Por meio do sacrifício de Jesus, uma Nova Aliança foi estabelecida por Deus com os homens.

Cláusulas da Nova Aliança:

1.Nossa Parte: Entregar o governo da nossa vida a Jesus e se comprometer a viver para Ele.

2.Parte de Deus: Perdoar, revestir com o sangue do Filho, afastar os pecados e adotar como filho(a).

Os que entram nessa aliança podem se achegar a Deus com confiança e ousadia. O acesso à presença de Deus, que era fechado e proibido, está agora aberto e liberado.

“Portanto, aproximemo-nos do trono da graça com confiança, a fim de recebermos misericórdia e encontrarmos graça para ajuda em momento oportuno.” (Hebreus 4:16)

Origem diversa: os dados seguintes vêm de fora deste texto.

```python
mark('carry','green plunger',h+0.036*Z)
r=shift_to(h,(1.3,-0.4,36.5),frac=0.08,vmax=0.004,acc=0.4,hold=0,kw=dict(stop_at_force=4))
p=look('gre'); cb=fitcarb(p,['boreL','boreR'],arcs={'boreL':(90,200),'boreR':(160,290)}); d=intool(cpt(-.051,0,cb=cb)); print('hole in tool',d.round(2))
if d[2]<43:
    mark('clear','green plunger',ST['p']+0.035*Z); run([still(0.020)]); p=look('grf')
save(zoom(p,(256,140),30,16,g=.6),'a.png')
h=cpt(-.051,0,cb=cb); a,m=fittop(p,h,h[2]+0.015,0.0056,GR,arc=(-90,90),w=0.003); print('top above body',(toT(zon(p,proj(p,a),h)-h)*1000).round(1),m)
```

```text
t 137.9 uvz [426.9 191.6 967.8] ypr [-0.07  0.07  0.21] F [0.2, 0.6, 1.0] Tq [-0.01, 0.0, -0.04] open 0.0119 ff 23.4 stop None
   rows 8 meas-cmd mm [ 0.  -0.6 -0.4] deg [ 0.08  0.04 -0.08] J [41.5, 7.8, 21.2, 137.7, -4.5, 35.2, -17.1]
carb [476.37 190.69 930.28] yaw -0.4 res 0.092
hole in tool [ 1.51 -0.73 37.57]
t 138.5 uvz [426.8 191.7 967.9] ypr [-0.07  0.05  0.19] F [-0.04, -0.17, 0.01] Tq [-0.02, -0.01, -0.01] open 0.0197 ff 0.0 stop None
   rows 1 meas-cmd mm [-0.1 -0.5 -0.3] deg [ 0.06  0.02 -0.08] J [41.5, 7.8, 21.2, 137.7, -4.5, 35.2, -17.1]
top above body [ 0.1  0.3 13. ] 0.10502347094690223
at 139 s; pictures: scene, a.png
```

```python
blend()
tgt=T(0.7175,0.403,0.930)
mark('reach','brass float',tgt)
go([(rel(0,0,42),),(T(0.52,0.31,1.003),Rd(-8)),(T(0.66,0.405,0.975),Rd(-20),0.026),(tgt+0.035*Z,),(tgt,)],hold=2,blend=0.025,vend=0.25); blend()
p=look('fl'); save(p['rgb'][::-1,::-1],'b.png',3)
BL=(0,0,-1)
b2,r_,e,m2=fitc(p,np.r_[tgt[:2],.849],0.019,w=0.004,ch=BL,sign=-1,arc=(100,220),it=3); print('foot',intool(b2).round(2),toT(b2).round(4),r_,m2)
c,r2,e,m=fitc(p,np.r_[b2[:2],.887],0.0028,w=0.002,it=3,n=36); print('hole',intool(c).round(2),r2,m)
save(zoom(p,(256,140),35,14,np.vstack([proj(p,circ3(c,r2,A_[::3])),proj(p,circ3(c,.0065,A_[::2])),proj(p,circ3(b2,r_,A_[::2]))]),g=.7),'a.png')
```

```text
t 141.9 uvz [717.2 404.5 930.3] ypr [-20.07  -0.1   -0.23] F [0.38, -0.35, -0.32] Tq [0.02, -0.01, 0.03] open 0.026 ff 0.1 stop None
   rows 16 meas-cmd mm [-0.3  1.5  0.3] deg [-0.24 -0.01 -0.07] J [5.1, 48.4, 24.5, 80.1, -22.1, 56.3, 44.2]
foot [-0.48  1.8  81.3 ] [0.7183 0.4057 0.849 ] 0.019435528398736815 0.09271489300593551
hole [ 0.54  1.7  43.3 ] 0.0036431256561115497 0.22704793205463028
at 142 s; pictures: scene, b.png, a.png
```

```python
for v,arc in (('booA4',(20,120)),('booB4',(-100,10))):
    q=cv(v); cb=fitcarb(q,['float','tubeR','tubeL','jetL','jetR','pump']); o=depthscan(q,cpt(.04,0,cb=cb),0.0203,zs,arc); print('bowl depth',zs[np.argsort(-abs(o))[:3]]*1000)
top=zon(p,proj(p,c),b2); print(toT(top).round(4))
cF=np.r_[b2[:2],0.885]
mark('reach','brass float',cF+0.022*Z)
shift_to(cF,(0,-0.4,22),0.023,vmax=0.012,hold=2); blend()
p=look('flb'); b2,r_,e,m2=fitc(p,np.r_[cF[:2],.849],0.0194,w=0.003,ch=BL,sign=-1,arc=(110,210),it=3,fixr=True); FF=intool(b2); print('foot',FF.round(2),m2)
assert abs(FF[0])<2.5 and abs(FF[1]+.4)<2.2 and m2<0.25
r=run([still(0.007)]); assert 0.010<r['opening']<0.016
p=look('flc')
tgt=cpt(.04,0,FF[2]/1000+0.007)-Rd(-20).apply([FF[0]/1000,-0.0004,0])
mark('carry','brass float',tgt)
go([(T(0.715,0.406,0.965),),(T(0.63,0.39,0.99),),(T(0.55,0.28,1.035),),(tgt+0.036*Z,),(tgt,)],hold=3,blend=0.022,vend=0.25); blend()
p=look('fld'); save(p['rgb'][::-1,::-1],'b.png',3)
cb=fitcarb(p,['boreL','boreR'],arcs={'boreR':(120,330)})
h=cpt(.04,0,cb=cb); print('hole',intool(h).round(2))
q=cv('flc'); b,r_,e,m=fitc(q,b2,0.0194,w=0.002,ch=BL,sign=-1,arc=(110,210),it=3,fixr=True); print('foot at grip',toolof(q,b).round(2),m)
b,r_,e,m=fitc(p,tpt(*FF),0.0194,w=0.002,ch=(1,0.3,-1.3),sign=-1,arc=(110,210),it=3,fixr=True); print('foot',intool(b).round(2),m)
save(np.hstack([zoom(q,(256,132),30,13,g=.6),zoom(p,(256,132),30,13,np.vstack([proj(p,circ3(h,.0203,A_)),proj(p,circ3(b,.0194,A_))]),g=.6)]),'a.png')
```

A Ceia: Sinal da Obra Realizada e da Promessa

A Ceia é um sinal da obra realizada por Jesus e da Nova Aliança estabelecida. É também um sinal daquilo que ainda não se realizou, mas que Deus já viu: a volta do Seu Filho em majestade, honra, glória, autoridade e poder.

Ao participar da Ceia, anunciamos a morte do Senhor até que Ele venha (1 Coríntios 11:26). É um momento de renovar a aliança e lembrar que temos acesso à presença de Deus, não por mérito próprio, mas pelo corpo e sangue de Jesus.

“Nos foi aberto um novo e vivo caminho pelo seu corpo e pelo seu sangue, conforme Hebreus 10 nos diz.”

Jesus foi crucificado fora de Jerusalém, assim como o bode emissário era levado para fora, para longe, para o deserto. O Filho de Deus, o único homem com méritos, foi apresentado como sacrifício em nosso lugar.

A Ceia nos lembra que a nossa fé começou em Jesus, por causa dEle, através dEle, e precisa dEle para ser mantida até a Sua volta.